(Quellen: R. Schulmeister, M. Kerres, P. Strittmatter, J. Kramis)
Förderung der ICT-Medienkompetenz
Die hier gewählte Ansatz fördert die Medienkompetenz der Teilnehmenden in hohem Masse, da sie die Online-Arbeit selber erleben, aber mit ihren Erlebnissen (ihrem Frust?) nicht allein gelassen werden. Sie können ihre Erfahrungen austauschen und so ihre mediale Handlungsfähigkeit weiter entwickeln. Der sorgfältige Aufbau des „Online-Erlebnisses“ und die Wahl nicht allzu schwerer Aufträge sollte das „Online-Erlebnis“ eigentlich positiv beeinflussen.
Individualisierung (Lernprozess, Lernziel, Lerntempo)
Das individuelle Lerntempo wird während des ersten Postenlaufs berücksichtigt, da jede Person so schnell arbeiten kann wie sie will. Durch Weglassen von Posten oder erweitertem Herumschweifen im Thema können die Lernziele individuell gewählt bzw. vertieft werden. Bei der Online-Phase ist das Arbeitstempo vollständig individuell wählbar. Das Erarbeiten der Posten sichert das Individualisieren der Lernziele.
ICT bietet die Möglichkeit, zuhause weiter zu lernen / arbeiten
Der gewählte Ansatz erzwingt die Weiterarbeit zu Hause.
Selbstgesteuertes Lernen, Selbstkontrolle
Da die Teilnehmenden sowohl den Inhalt als auch den Umfang der Posten selber bestimmen können, ist das Lernen in hohem Masse selbstgesteuert.
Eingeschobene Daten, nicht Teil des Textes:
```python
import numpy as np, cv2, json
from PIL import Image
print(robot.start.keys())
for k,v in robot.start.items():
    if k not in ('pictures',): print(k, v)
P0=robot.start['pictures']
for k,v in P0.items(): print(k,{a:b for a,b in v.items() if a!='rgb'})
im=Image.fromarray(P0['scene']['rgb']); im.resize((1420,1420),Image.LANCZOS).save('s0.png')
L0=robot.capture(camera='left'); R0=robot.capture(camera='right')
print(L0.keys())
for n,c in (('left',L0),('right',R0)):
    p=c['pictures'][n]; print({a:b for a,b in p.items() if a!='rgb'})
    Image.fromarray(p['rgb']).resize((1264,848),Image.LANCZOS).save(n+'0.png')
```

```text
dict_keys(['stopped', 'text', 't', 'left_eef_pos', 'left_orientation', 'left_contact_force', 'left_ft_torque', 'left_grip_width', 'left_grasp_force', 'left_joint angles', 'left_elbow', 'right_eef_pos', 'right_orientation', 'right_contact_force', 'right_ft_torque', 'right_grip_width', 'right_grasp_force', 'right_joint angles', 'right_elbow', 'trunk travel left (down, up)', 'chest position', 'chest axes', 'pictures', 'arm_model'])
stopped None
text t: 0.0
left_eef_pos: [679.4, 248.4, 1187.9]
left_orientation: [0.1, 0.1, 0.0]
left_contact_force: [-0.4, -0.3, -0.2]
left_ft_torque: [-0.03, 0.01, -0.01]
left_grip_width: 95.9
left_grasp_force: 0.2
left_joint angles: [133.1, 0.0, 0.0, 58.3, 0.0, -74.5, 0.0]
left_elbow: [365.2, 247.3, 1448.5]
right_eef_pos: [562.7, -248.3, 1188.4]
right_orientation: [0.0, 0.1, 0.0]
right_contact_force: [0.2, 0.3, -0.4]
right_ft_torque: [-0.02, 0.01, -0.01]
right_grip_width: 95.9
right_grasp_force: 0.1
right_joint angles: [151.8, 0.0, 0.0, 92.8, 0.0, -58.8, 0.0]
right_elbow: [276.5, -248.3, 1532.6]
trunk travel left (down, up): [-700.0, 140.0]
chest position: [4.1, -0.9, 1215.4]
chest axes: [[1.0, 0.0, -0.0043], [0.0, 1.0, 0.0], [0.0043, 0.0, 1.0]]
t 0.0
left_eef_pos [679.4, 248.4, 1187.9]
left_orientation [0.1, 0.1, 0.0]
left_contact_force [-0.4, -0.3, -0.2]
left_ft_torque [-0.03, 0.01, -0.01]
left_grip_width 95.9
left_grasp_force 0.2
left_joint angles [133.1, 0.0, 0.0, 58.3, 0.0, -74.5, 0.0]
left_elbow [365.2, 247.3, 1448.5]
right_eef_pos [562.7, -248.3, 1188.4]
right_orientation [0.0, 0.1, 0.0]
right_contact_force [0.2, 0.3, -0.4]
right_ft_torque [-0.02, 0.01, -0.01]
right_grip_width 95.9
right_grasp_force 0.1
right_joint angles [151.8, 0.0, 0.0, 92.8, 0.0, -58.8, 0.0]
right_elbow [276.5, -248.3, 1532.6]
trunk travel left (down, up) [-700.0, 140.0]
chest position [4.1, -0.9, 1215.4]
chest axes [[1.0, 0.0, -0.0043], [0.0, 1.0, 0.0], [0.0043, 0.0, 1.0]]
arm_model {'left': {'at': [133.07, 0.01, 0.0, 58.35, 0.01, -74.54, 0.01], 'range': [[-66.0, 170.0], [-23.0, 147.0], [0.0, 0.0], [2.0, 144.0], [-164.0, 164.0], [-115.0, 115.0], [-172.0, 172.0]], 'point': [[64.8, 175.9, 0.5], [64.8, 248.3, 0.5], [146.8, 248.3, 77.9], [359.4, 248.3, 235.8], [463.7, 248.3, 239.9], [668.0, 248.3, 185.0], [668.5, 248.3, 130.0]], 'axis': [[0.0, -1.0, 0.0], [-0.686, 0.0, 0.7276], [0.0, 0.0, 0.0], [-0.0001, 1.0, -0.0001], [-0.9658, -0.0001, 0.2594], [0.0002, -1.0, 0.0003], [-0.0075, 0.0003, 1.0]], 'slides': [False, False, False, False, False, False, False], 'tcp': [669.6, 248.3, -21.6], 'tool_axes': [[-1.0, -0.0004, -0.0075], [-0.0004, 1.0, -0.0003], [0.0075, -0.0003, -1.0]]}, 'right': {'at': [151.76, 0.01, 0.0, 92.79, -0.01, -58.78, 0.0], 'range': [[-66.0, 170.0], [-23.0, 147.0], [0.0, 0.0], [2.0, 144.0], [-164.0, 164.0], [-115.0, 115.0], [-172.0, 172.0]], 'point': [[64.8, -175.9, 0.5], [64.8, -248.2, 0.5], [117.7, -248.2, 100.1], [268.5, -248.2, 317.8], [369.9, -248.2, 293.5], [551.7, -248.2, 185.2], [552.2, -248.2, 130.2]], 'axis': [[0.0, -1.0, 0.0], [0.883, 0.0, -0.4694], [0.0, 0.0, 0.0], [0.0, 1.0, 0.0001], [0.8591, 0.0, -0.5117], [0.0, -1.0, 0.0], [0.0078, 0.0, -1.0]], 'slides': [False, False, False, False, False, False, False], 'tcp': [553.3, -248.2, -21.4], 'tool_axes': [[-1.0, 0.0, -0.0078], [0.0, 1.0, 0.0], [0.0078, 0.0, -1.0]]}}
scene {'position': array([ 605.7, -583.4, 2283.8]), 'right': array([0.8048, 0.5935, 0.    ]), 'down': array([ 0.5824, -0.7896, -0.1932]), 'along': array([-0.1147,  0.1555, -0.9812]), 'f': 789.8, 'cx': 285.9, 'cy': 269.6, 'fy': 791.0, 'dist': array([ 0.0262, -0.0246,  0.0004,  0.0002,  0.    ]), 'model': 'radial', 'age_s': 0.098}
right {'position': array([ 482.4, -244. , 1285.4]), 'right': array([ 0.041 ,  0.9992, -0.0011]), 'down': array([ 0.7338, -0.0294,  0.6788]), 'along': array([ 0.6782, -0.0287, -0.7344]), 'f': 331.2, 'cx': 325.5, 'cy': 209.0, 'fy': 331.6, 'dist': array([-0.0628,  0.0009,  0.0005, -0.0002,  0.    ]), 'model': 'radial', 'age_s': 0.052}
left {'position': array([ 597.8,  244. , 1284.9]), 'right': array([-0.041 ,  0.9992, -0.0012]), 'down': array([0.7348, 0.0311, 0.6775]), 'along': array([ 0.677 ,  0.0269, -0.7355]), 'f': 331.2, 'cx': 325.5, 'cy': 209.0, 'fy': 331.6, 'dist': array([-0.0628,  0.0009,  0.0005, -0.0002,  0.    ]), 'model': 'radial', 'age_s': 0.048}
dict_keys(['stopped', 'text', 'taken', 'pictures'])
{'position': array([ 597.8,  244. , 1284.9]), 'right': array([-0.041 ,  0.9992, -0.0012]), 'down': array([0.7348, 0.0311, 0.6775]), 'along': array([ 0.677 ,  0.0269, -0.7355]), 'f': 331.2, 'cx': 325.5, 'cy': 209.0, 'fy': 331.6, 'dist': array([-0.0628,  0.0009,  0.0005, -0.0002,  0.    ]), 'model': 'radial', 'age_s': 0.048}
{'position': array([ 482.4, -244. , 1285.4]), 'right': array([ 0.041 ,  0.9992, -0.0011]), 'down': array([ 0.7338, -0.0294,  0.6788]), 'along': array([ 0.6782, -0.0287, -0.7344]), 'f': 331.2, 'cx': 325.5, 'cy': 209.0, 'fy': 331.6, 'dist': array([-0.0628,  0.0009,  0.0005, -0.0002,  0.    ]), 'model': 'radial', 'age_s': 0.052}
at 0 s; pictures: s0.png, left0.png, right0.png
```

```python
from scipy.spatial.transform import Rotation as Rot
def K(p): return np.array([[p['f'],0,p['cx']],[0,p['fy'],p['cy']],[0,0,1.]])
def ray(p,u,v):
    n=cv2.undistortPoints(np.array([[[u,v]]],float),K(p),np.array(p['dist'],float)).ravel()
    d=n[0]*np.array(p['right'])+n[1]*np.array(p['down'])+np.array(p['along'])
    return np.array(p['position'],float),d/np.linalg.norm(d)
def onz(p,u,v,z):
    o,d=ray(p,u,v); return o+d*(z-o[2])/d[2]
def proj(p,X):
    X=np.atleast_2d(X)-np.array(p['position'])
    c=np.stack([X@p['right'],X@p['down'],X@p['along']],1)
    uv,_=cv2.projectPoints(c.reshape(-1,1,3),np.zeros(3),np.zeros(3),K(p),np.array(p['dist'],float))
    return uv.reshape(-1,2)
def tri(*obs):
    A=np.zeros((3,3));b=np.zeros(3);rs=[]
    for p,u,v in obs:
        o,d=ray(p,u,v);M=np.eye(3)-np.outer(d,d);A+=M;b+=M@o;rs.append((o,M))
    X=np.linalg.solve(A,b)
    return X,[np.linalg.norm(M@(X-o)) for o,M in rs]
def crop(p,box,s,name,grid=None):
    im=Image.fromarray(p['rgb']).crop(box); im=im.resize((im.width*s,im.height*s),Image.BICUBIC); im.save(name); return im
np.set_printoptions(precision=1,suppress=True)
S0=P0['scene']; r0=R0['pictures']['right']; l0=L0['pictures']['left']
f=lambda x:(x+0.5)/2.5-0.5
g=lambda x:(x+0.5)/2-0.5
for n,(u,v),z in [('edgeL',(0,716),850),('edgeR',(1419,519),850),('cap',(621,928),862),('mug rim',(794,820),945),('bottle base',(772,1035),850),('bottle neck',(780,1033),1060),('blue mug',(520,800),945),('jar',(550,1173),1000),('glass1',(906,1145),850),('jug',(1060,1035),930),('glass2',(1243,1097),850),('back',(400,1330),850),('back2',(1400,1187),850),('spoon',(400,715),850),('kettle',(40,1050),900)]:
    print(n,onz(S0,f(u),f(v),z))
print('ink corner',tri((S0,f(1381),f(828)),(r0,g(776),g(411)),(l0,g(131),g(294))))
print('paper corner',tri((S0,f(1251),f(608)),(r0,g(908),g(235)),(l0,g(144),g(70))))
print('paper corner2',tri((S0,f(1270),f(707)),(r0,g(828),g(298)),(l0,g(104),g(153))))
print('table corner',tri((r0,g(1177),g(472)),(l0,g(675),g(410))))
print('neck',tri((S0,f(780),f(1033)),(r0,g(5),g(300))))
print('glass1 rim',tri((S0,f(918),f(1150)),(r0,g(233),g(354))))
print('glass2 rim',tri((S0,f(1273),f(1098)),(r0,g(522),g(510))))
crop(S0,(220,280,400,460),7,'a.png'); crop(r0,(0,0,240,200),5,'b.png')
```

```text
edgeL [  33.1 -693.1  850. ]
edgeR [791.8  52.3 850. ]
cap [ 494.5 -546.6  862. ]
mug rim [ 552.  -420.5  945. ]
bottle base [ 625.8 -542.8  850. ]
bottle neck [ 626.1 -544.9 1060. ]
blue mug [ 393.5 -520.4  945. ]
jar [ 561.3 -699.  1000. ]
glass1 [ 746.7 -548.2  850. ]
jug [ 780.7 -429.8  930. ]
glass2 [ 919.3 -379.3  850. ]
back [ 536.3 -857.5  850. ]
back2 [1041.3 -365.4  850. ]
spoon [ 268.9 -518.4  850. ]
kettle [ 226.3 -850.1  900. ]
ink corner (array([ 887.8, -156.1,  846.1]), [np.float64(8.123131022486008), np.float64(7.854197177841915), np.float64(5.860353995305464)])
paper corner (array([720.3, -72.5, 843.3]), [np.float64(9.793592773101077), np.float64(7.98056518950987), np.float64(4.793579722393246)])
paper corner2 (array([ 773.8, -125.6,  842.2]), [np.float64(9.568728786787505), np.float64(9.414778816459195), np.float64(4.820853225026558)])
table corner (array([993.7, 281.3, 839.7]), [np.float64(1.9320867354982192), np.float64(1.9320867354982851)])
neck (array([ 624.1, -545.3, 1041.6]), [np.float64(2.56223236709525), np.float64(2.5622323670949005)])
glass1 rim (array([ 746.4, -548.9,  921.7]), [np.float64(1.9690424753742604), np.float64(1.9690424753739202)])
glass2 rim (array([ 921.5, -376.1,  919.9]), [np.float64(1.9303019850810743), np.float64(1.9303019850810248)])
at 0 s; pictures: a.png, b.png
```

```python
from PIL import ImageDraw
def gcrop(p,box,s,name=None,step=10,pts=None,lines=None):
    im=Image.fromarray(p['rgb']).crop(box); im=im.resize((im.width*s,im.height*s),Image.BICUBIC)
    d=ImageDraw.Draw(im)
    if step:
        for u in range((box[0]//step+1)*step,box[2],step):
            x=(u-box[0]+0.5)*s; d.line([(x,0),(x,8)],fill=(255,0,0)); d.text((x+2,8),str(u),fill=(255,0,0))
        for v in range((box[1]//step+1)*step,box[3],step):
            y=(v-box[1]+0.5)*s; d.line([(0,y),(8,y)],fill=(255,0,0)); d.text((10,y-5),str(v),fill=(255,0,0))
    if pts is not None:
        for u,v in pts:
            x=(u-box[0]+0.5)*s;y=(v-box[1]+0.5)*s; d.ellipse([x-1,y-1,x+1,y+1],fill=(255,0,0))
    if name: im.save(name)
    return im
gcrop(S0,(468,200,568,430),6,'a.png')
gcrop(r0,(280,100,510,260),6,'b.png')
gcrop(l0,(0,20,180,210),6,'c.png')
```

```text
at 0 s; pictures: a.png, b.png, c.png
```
Wenn die Teilnehmenden ihre Posten dann zu Kontrollzwecken selber lösen, ist dadurch auch einiges an Selbstkontrolle verwirklicht.
Lernende erhalten Rückmeldung / der Lernfortschritt wird festgehalten (Tracking)
Durch die Begleitung der Online-Phase erhalten die Lernenden Rückmeldungen. Der Lernfortschritt wird durch die „hochgeladenen“ Posten sichtbar.
Wenn das nicht genügt, kann auch noch ein Journal geführt werden.
Neue Kommunikationsformen (Chat, Foren, E-Mail, Newsgroups)
Neue Kooperationsformen (z.B. BSCW)
Das gewählte Vorgehen beinhaltet das Nutzen von neuen Kommunikations- und Kooperationsformen: Educanet und Mailkontakte
ICT trägt zur methodischen Vielfalt bei
Die gewählten Methoden erweitern das Repertoire der Teilnehmenden beträchtlich:
Internet-Postenlauf, Online- Zusammenarbeit, Zusammenarbeit per E-Mail, ev. Online-Zusammenarbeit von Klassen.
ICT hilft abstrakte Lerngegenstände zu veranschaulichen
Anstelle einer langen theoretischen Erläuterung über E-Learning, können die Teilnehmenden sich direkt mit der Materie auseinandersetzen. Zudem wird der abstrakte Begriff E-Learning beispielhaft erlebt.
ICT erschliesst neue Zusammenhänge
Auf der Sachebene (Römer und Wasser) werden die Teilnehmenden auf neue Zusammenhänge stossen.
Auch auf der Kommunikationsebene werden die Teilnehmenden neue Zusammenhänge kennen lernen, wie etwa die Vor- und Nachteile von E-Learning.
ICT ermöglicht konstruktivistisches Arbeiten
Der hier gewählte Ansatz, dass die Teilnehmenden selber Posten erarbeiten, entspricht allen Anforderungen konstruktivistischen Arbeitens.